Total padatan tersuspensi dalam air adalah 108, 57 dan 195 per liter dibandingkan dengan standar tingkat 10. Permintaan Oksigen Kimia (COD) adalah 190, 227 dan 276 mg per liter dibandingkan dengan tingkat standar 4. Permintaan Oksigen Biologis ( BOD) adalah 87, 72, 106 mg per liter sedangkan standarnya adalah 0,2 mg per liter, kata penelitian tersebut.
Lusinan pabrik pewarna yang beroperasi di sepanjang lima kilometer Bank Buriganga dari Jembatan Postogola hingga Mary Anderson Point kini tampaknya menjadi hambatan utama dalam mendisinfeksi air karena pemerintah menutup lebih dari 100 penyamakan kulit pada tahun 2017 dan dipindahkan ke Hemayetpur di Savar.
Mengikuti perintah Mahkamah Agung, Departemen Lingkungan Hidup memutuskan sambungan pasokan air, listrik dan gas ke setidaknya 50 pabrik di wilayah Shyampur-Kadamtoli awal tahun lalu untuk memaksa mereka mendirikan Instalasi Pengolahan Limbah (ETP).
Namun, HC menginstruksikan kembali DoE pada pertengahan tahun 2021 untuk memulihkan koneksi setelah menyiapkan ETP.
Sekretaris Jenderal Bangladesh Poribesh Andolon (BAPA) Sharif Jamil mengatakan mereka berharap akan ada dampak positif terhadap kualitas air karena ETP seharusnya dipasang di pabrik pewarna.
“Tapi sayangnya hal ini tidak terjadi. Kualitas air di Buriganga jauh dari standar,” katanya kepada The Daily Star.
Prof Kamruzzaman Majumder dari Departemen Ilmu Lingkungan di Stamford University mengatakan setiap parameter air sungai, termasuk COD, TSS, pH, lemak dan minyak, nitrogen dan fenol, ditemukan jauh di atas standar dan dapat menimbulkan dampak serius. ancaman. terhadap kesehatan manusia.
Sekitar 80 hingga 100 pabrik membuang sekitar 60.000 meter kubik limbah per detik ke sungai, sebagian karena ketidakmampuan dan kelalaian mereka, menurut laporan DoE yang dirilis pada tahun 2015.
Kemarin, koresponden ini mengunjungi hamparan sungai dari daerah Doleshwar Ghat hingga Pemadam Kebakaran Ghat di Shyampur dan menemukan limbah pabrik mengalir ke sungai tepat di bawah tangga di Doleshwar Ghat.
Ada bau busuk di area tersebut yang hampir membuat siapa pun merasa tercekik. Warna air sungai di beberapa daerah berwarna merah muda.
Hanif Sharif, anggota eksekutif senior BAPA dan juga penyelenggara Buriganga Nodi Morcha, mengatakan banyak orang yang bersentuhan dengan air tersebut terserang penyakit kulit.

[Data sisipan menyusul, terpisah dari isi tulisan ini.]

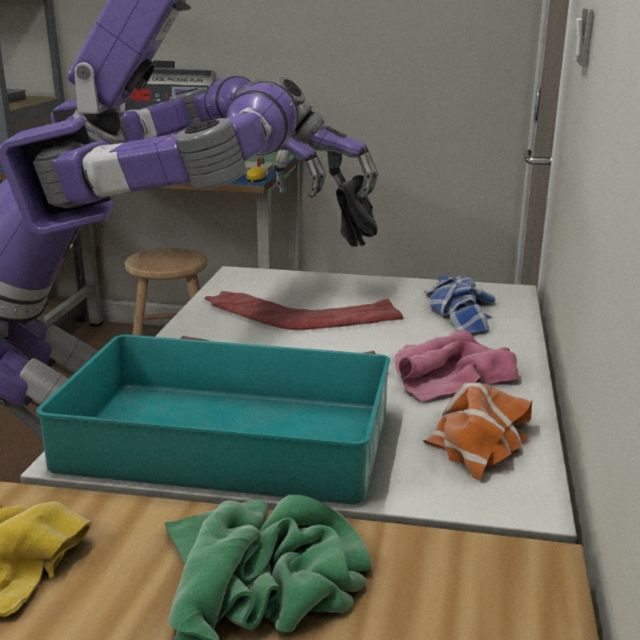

Pipa bawah tanah tempat pembuangan air limbah harus diputus, katanya, seraya menambahkan bahwa ada sekitar 65 pipa seperti itu di daerah Shyampur-Kodomtoli.
Sharif Jamil dari BAPA mengatakan karena sektor garmen adalah tulang punggung perekonomian negara, penutupan pabrik pewarna tidak akan menjadi solusi untuk masalah ini.

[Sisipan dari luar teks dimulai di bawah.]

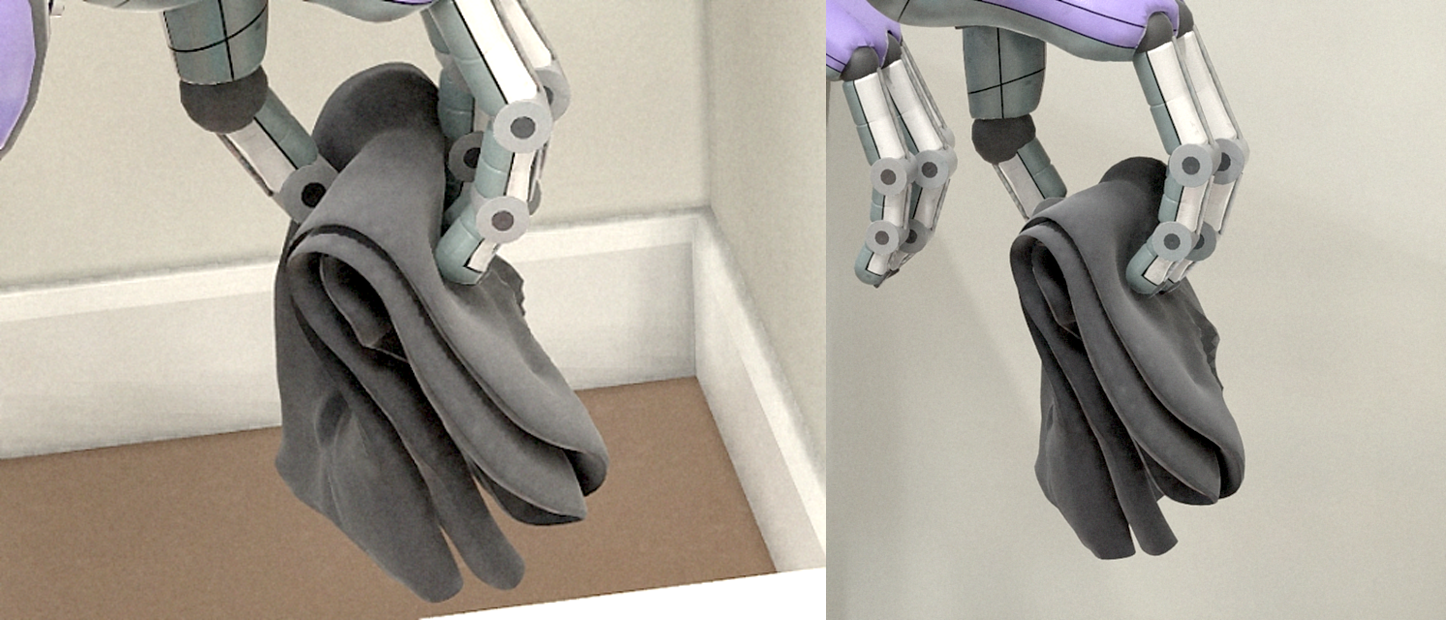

“Pemerintah harus memastikan adanya kelompok ETP untuk mengolah limbah. Pemerintah harus memperkenalkan teknologi tanpa pewarna yang tidak mengeluarkan limbah untuk mewarnai pakaian. Jika tidak, pabrik akan tetap menjadi hambatan utama dalam mendisinfeksi air sungai,” ujarnya.
Advokat Manzill Morshed, yang pada tahun 2015 mengajukan surat perintah ke HC untuk menghentikan polusi dari pabrik pewarna, mengatakan pengadilan mengarahkan DoE untuk menyambungkan sambungan gas dan listrik ke pabrik-pabrik yang tidak memiliki ETP dan menutup pipa bawah tanah.
Mohammad Masud Hasan Patwary, direktur DoE (pemantauan dan penegakan hukum), mengatakan departemennya memutus saluran listrik dan gas ke pabrik-pabrik tanpa ETP tahun lalu.
Dia mengatakan pengadilan kemudian memerintahkan mereka untuk memperbaiki sambungan ketika pemilik pabrik menyerahkan laporan kepatuhan.
Pejabat tersebut mengatakan bahwa mereka secara teratur melakukan upaya kepatuhan.
“Kami telah menutup enam pabrik pewarna dan pabrik penggilingan ulang di Shyampur. Masalahnya adalah ketika kita melakukan perjalanan di satu pabrik, pabrik lainnya tutup. Beberapa pemilik pabrik terkadang tidak mengelola ETP dan kita mengetahuinya. Kami tidak memiliki cukup tenaga untuk memantau mereka sepanjang waktu,” katanya.
Azizul Haque, sekretaris jenderal Asosiasi Pabrik Pencelupan Shyampur, tidak menerima telepon dari koresponden untuk memberikan komentar.
Namun, Mehedi Mokammel, sekretaris asosiasi, mengklaim bahwa mereka menjalankan ETP.